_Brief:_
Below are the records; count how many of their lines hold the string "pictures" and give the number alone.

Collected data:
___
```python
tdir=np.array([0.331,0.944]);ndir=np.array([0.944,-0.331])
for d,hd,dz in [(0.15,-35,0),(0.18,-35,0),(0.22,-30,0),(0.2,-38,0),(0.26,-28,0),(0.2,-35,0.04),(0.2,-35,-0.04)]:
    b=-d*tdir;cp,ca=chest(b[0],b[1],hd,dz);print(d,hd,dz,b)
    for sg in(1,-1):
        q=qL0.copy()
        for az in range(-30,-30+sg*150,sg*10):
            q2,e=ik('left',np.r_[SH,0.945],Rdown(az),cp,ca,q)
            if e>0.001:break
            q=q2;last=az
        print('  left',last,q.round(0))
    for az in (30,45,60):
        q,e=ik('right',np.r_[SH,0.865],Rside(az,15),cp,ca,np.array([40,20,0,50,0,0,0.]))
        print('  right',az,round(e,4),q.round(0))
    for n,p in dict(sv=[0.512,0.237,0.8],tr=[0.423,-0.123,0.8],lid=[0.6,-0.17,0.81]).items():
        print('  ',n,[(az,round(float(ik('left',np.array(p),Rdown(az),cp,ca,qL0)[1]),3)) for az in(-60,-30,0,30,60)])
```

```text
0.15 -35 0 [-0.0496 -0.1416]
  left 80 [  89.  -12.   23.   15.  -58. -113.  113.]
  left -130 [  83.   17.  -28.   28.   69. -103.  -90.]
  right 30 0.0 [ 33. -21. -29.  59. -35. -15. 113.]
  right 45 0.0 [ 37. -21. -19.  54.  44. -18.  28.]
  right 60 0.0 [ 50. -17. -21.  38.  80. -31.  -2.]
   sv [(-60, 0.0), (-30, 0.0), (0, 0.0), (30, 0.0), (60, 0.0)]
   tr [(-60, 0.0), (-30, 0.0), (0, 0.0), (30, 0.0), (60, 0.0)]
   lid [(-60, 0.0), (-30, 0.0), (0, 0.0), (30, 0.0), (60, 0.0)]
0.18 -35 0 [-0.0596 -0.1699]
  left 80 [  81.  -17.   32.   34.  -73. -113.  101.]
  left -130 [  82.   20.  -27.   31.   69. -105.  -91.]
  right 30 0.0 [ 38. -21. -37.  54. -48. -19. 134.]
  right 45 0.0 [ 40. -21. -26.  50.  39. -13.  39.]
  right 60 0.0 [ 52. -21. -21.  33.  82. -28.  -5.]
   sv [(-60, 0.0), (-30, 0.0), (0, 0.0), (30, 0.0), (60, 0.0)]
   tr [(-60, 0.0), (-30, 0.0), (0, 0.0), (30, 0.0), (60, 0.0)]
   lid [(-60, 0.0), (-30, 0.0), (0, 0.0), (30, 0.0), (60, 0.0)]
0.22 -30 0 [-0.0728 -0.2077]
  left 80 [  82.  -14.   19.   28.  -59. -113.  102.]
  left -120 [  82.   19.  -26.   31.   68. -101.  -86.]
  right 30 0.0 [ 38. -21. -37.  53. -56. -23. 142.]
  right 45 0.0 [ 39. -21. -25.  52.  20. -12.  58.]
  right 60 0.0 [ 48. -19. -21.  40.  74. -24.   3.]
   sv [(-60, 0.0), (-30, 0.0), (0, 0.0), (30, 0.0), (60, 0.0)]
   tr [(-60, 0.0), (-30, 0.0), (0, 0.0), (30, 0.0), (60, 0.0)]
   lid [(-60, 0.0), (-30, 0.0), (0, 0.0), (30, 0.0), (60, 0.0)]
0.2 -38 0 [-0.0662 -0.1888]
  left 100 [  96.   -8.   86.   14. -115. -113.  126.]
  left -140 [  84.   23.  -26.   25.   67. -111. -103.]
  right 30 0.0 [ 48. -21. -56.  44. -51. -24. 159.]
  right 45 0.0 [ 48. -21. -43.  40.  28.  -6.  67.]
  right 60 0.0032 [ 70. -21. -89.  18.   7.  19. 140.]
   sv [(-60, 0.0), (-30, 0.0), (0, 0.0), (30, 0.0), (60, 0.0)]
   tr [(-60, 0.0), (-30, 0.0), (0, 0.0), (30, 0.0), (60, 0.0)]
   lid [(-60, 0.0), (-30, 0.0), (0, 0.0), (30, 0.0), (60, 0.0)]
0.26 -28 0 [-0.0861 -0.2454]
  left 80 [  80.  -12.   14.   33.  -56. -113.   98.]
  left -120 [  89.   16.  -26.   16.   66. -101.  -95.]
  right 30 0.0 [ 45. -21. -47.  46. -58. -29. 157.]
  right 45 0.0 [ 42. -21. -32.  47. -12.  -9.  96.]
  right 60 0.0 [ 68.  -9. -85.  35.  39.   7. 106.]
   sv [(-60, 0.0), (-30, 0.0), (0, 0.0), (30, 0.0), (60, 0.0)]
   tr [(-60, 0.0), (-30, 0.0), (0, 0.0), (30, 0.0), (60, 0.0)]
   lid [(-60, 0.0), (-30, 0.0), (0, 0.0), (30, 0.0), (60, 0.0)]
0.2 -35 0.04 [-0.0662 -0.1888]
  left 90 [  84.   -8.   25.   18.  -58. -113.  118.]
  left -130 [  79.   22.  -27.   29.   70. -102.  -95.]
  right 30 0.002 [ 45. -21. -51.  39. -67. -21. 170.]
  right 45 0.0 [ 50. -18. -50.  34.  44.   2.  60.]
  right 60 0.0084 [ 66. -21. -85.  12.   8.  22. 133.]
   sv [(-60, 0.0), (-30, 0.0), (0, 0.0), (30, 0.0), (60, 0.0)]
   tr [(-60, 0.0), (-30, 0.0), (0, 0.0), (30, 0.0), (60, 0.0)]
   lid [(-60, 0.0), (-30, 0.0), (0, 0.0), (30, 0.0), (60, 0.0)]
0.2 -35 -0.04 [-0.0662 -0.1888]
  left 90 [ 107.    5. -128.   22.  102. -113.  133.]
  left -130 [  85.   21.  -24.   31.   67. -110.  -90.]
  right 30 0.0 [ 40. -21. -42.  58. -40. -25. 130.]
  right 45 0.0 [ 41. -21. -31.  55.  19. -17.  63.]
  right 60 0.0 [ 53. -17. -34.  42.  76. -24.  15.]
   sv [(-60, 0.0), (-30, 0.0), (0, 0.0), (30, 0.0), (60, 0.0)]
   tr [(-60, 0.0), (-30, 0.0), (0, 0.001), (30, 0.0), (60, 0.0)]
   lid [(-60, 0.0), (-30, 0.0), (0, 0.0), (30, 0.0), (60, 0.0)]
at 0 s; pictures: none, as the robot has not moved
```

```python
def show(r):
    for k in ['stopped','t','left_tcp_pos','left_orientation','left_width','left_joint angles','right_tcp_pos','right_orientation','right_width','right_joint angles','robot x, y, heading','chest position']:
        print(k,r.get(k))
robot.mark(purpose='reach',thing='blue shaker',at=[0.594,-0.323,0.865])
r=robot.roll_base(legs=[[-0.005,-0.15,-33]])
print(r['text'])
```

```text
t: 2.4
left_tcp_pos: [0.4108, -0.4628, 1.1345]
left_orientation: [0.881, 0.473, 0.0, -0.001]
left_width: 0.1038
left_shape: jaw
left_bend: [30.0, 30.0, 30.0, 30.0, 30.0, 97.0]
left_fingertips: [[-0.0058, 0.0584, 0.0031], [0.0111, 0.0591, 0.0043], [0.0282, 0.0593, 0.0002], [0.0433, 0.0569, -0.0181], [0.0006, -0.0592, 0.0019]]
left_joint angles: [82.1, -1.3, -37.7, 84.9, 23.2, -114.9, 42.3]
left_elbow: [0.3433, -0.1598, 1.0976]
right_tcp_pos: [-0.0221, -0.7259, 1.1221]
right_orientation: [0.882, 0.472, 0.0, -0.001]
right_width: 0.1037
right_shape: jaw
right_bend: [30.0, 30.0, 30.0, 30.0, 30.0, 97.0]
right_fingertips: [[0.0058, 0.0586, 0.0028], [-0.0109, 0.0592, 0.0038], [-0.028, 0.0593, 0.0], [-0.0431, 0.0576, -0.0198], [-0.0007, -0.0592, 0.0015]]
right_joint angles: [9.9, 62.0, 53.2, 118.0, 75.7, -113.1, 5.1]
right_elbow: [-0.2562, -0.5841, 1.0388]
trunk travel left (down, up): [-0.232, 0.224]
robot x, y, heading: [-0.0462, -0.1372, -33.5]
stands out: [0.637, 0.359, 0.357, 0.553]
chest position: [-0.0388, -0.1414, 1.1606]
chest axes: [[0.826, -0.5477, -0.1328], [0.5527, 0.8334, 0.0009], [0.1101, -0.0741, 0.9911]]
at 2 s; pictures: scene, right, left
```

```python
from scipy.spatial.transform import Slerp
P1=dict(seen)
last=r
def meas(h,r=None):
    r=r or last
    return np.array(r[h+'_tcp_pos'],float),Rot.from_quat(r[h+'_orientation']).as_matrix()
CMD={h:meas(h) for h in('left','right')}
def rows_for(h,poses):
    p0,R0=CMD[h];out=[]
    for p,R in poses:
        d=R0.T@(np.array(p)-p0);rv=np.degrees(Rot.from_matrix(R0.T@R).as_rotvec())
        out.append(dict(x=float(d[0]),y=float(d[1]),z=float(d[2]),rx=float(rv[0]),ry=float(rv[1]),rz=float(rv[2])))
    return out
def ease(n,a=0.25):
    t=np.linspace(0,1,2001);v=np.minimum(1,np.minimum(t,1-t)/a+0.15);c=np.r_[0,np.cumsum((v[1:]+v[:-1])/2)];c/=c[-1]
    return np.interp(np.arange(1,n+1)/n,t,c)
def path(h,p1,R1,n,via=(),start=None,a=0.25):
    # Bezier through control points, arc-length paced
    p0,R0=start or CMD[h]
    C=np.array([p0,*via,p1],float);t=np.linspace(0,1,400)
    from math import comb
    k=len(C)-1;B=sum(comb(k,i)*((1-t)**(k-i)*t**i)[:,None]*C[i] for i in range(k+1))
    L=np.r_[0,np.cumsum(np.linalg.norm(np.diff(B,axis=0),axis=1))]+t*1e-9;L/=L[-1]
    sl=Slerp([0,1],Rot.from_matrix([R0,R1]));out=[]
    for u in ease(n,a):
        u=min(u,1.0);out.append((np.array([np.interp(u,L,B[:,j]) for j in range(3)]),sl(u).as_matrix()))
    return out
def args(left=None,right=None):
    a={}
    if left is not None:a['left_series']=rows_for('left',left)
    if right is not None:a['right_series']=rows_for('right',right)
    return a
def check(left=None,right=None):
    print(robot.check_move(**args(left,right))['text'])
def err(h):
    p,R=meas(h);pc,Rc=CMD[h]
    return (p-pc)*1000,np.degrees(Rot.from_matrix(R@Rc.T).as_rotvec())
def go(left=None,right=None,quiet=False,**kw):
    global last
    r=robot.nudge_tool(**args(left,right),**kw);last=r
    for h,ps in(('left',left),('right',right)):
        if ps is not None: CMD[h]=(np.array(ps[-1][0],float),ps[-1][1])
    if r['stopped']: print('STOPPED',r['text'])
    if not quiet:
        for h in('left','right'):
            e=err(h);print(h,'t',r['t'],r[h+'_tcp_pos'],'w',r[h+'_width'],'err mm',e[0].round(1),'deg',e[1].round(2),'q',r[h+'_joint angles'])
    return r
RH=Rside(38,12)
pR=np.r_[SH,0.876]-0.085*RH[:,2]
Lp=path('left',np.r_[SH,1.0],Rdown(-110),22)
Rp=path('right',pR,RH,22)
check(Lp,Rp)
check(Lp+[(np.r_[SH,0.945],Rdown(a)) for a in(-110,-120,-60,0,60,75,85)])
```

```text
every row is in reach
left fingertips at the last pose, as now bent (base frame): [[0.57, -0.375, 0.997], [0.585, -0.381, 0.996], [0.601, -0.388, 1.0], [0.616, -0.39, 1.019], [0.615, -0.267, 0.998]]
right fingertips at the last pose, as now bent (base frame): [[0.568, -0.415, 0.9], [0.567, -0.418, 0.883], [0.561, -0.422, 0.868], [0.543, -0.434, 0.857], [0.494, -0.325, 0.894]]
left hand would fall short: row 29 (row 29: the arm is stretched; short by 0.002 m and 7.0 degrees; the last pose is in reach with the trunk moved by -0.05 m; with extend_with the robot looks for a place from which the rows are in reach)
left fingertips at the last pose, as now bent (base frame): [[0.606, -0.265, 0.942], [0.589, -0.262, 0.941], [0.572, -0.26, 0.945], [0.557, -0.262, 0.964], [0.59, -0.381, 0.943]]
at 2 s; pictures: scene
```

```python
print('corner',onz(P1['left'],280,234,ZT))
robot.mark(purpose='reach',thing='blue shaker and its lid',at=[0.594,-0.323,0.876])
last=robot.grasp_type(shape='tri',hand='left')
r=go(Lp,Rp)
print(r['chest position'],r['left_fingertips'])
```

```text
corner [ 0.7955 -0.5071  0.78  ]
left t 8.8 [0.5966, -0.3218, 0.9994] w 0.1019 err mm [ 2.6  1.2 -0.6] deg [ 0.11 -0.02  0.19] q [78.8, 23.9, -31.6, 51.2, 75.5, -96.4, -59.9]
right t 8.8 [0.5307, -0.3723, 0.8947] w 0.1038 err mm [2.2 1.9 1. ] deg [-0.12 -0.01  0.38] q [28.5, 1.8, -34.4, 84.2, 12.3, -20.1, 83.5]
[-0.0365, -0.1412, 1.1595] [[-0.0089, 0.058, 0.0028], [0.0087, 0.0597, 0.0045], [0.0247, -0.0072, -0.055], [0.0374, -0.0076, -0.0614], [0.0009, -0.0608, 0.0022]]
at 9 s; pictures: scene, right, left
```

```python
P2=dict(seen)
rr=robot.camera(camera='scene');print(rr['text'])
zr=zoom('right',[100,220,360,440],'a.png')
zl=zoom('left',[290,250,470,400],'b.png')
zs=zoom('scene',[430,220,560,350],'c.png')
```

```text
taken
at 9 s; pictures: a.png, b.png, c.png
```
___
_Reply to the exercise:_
5